En 2013 la sortie du documentaire « Blackfish », fit l’effet d’une bombe. Film choc sur les conditions d’exploitation des mammifères marins dans les parcs d’attraction, il s’appuyait sur un reportage d’un journaliste d’Outside, Tim Zimmermann, parti enquêté sur l’étrange comportement d’un orque de 5000 kg qui avait tué son dresseur au parc à thème américain Seaworld. C’était sa troisième victime. Pourquoi tant d’agressivité s’était alors interrogé le journaliste ? Son reportage devait révéler une misère animale accablante.
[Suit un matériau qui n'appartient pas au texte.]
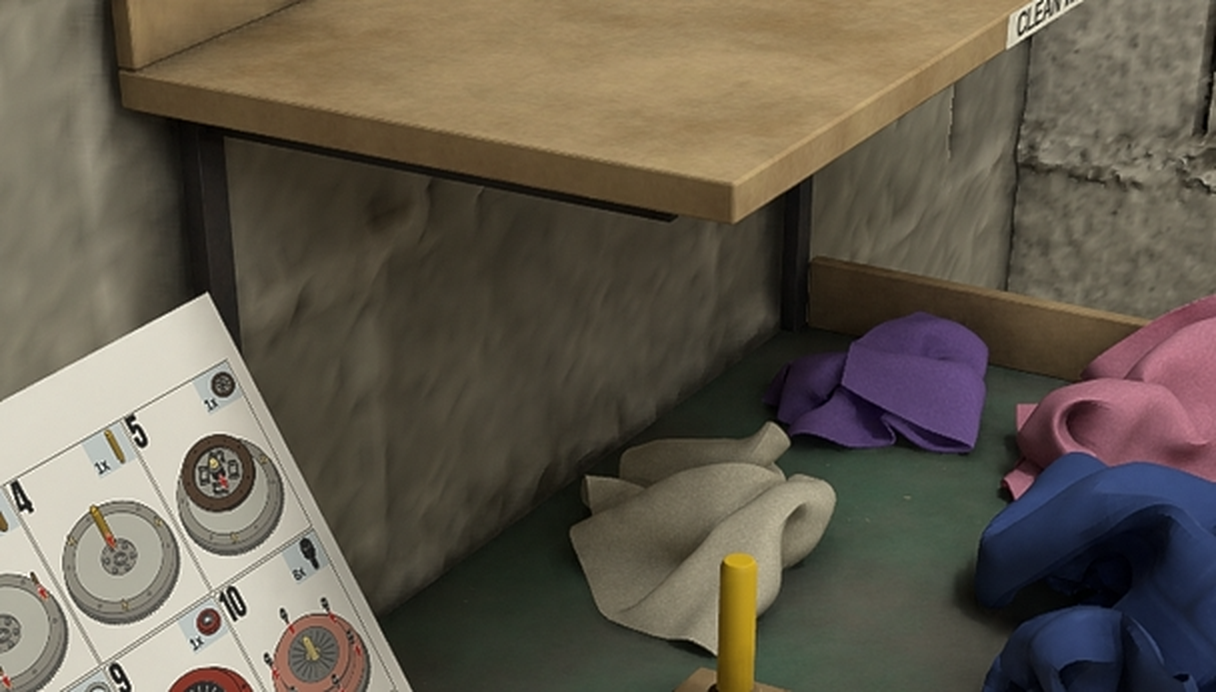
Vingt ans plus tard, qu’est-ce qui a changé ?
En février 2010, Dawn Brancheau, dresseuse au SeaWorld d’Orlando, en Floride, travaillait avec Tilikum, un orque de 6,7 m de long et de 5,5 tonnes, lorsque l'animal a attrapé la queue de cheval de la jeune femme dans sa gueule, l'a entraînée au fond de la piscine et l'a secouée comme un chien avec un jouet. Le temps que les sauveteurs puissent extraire Brancheau, elle était déjà morte.
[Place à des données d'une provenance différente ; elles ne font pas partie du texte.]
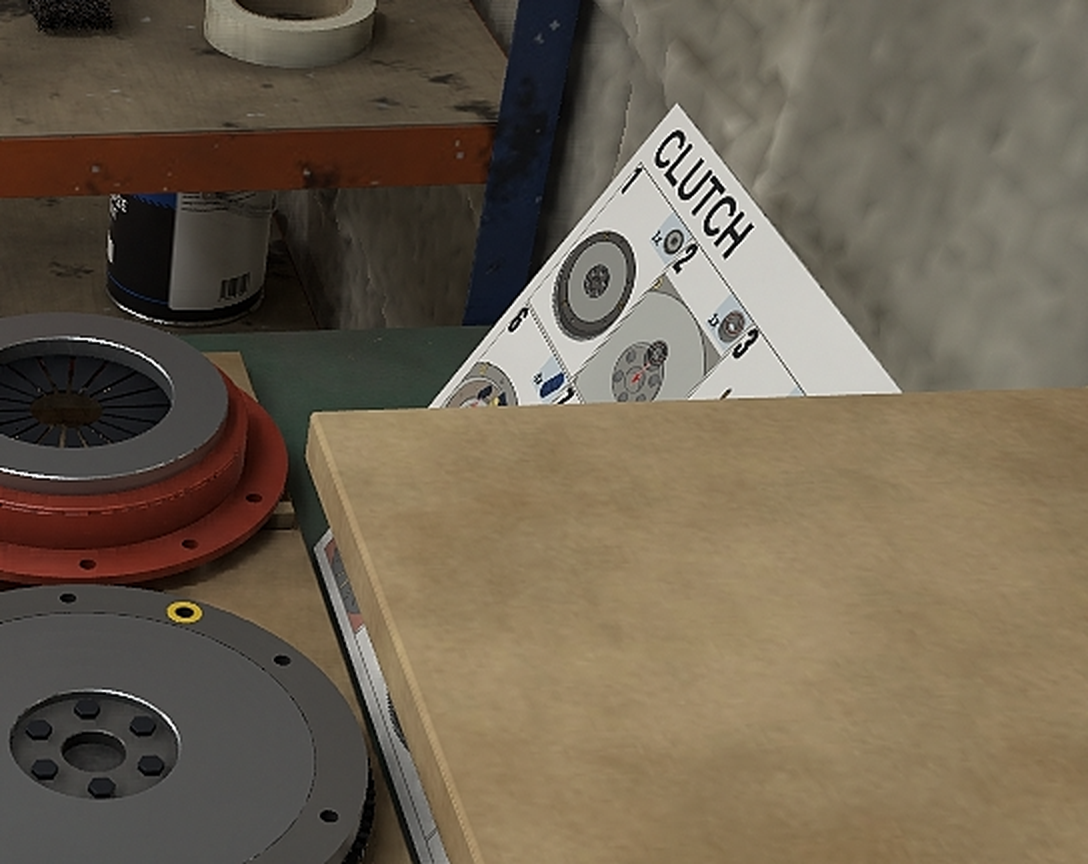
Le correspondant d’Outside, Tim Zimmermann - déjà nominé pour un National Magazine Award pour "Raising the Dead", reportage sur un drame dans les grand fonds, publié en 2005 dans Outside - a alors commencé à enquêter pour comprendre ce qui s'était passé. Et ce qu'il a découvert était choquant. Des orques tels que Tilikum - dont beaucoup ont été capturés alors qu'ils n'étaient que des baleineaux - étaient séparés de groupes familiaux qui vivent ensemble depuis des décennies. Retirés de l'océan, ils étaient confinés dans les bassins en béton de parcs aquatiques, dont l'étroitesse génère ennui, extrême agitation, conflits entre orques et de multiples infections.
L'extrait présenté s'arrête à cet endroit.